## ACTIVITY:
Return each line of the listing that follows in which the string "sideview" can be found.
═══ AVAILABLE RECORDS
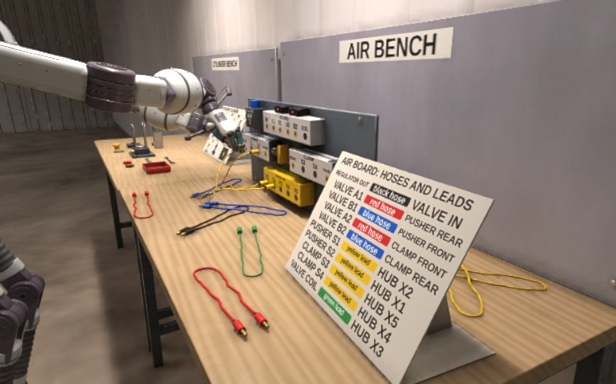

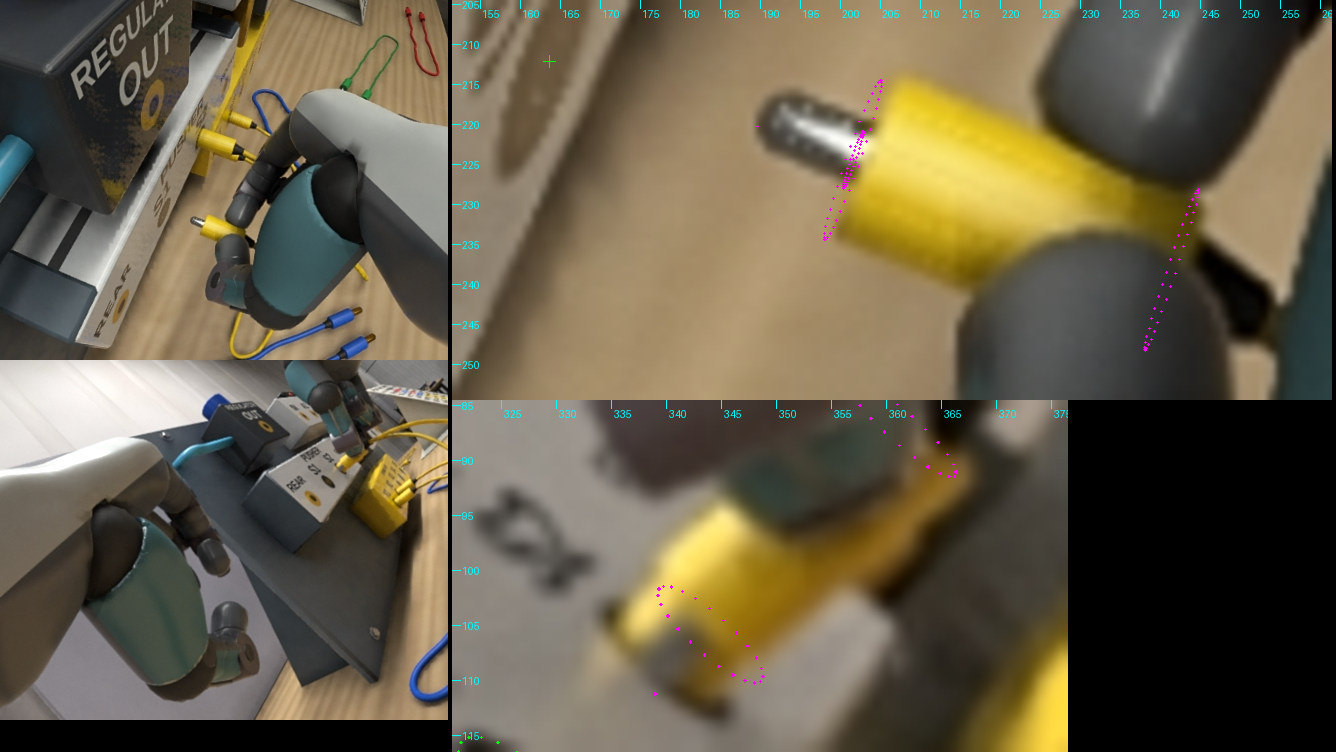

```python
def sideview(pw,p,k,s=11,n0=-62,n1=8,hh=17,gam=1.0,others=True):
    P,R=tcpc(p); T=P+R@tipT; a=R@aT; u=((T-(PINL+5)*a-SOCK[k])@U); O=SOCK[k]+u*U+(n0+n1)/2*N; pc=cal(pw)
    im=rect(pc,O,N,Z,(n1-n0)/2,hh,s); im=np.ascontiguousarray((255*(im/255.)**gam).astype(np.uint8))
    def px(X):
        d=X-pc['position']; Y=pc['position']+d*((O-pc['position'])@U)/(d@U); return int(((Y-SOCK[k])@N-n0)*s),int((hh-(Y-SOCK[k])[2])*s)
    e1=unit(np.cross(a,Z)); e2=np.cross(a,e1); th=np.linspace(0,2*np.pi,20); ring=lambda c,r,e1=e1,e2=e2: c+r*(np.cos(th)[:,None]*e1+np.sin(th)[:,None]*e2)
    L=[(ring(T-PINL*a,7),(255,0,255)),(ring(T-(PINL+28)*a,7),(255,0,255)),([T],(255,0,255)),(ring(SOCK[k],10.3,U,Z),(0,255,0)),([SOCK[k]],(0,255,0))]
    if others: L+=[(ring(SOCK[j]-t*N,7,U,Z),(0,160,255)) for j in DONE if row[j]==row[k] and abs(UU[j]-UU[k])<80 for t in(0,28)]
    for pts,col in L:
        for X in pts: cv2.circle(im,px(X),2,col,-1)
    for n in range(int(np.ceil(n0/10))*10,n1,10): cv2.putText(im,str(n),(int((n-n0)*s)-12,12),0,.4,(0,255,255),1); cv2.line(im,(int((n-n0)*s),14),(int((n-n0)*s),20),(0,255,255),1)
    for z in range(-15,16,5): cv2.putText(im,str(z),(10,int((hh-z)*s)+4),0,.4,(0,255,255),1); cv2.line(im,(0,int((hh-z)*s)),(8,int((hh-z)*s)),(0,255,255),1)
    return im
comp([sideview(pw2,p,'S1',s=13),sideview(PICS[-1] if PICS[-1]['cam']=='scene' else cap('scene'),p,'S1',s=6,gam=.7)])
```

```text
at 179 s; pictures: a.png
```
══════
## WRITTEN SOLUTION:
def sideview(pw,p,k,s=11,n0=-62,n1=8,hh=17,gam=1.0,others=True):
comp([sideview(pw2,p,'S1',s=13),sideview(PICS[-1] if PICS[-1]['cam']=='scene' else cap('scene'),p,'S1',s=6,gam=.7)])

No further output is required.